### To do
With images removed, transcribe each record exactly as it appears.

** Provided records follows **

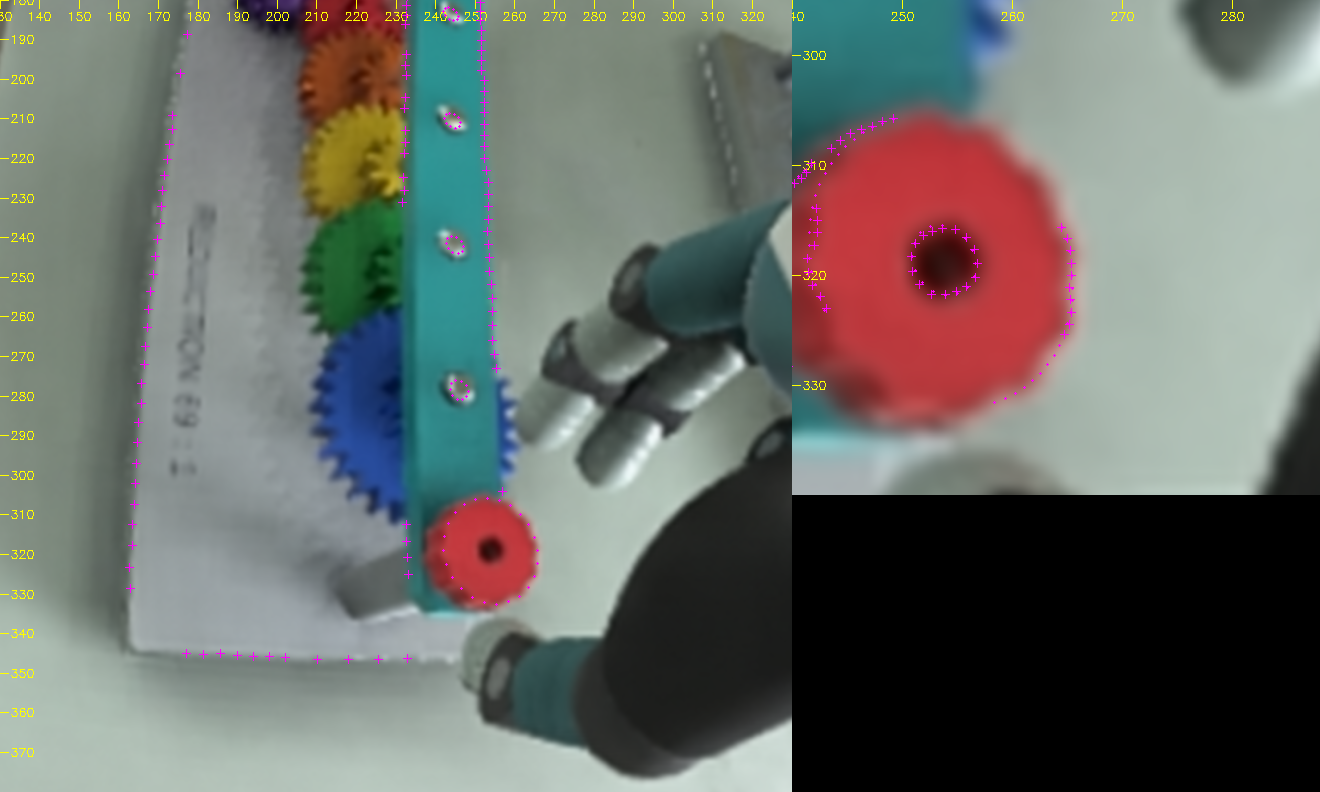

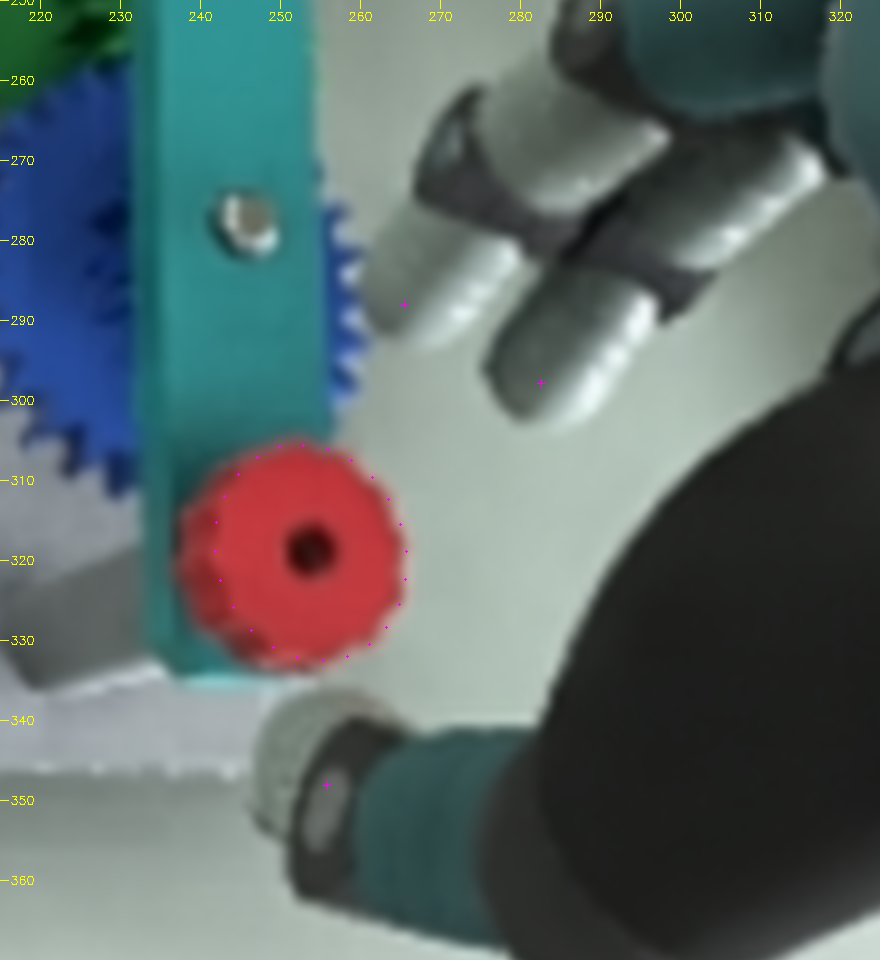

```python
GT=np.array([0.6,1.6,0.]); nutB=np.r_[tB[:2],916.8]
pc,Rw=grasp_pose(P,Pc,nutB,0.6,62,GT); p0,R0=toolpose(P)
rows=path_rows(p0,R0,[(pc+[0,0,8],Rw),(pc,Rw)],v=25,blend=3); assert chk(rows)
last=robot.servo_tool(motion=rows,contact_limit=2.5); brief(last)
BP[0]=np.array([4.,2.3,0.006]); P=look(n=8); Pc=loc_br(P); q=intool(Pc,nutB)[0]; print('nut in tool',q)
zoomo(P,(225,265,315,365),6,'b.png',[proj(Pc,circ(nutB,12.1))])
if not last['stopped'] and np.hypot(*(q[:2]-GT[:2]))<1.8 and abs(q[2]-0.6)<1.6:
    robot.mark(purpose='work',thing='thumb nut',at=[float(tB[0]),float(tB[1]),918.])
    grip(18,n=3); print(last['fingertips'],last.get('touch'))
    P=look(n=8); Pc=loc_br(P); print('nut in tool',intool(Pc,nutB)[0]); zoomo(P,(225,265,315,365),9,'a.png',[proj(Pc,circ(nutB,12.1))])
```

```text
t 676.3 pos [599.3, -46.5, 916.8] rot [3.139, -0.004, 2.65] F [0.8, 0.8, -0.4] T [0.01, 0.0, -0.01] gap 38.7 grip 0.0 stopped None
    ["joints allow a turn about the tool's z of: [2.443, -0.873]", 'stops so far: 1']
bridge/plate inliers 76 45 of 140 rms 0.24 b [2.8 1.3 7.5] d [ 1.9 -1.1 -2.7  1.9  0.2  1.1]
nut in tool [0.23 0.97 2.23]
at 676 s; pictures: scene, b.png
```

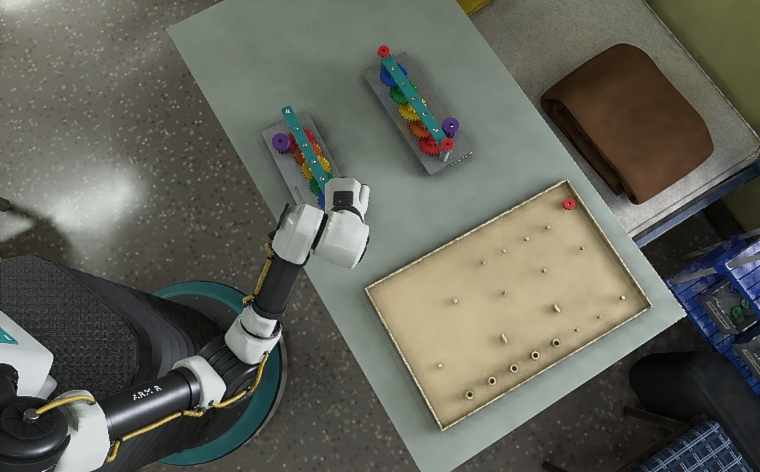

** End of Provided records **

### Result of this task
```python
GT=np.array([0.6,1.6,0.]); nutB=np.r_[tB[:2],916.8]
pc,Rw=grasp_pose(P,Pc,nutB,0.6,62,GT); p0,R0=toolpose(P)
rows=path_rows(p0,R0,[(pc+[0,0,8],Rw),(pc,Rw)],v=25,blend=3); assert chk(rows)
last=robot.servo_tool(motion=rows,contact_limit=2.5); brief(last)
BP[0]=np.array([4.,2.3,0.006]); P=look(n=8); Pc=loc_br(P); q=intool(Pc,nutB)[0]; print('nut in tool',q)
zoomo(P,(225,265,315,365),6,'b.png',[proj(Pc,circ(nutB,12.1))])
if not last['stopped'] and np.hypot(*(q[:2]-GT[:2]))<1.8 and abs(q[2]-0.6)<1.6:
    robot.mark(purpose='work',thing='thumb nut',at=[float(tB[0]),float(tB[1]),918.])
    grip(18,n=3); print(last['fingertips'],last.get('touch'))
    P=look(n=8); Pc=loc_br(P); print('nut in tool',intool(Pc,nutB)[0]); zoomo(P,(225,265,315,365),9,'a.png',[proj(Pc,circ(nutB,12.1))])
```

```text
t 676.3 pos [599.3, -46.5, 916.8] rot [3.139, -0.004, 2.65] F [0.8, 0.8, -0.4] T [0.01, 0.0, -0.01] gap 38.7 grip 0.0 stopped None
    ["joints allow a turn about the tool's z of: [2.443, -0.873]", 'stops so far: 1']
bridge/plate inliers 76 45 of 140 rms 0.24 b [2.8 1.3 7.5] d [ 1.9 -1.1 -2.7  1.9  0.2  1.1]
nut in tool [0.23 0.97 2.23]
at 676 s; pictures: scene, b.png
```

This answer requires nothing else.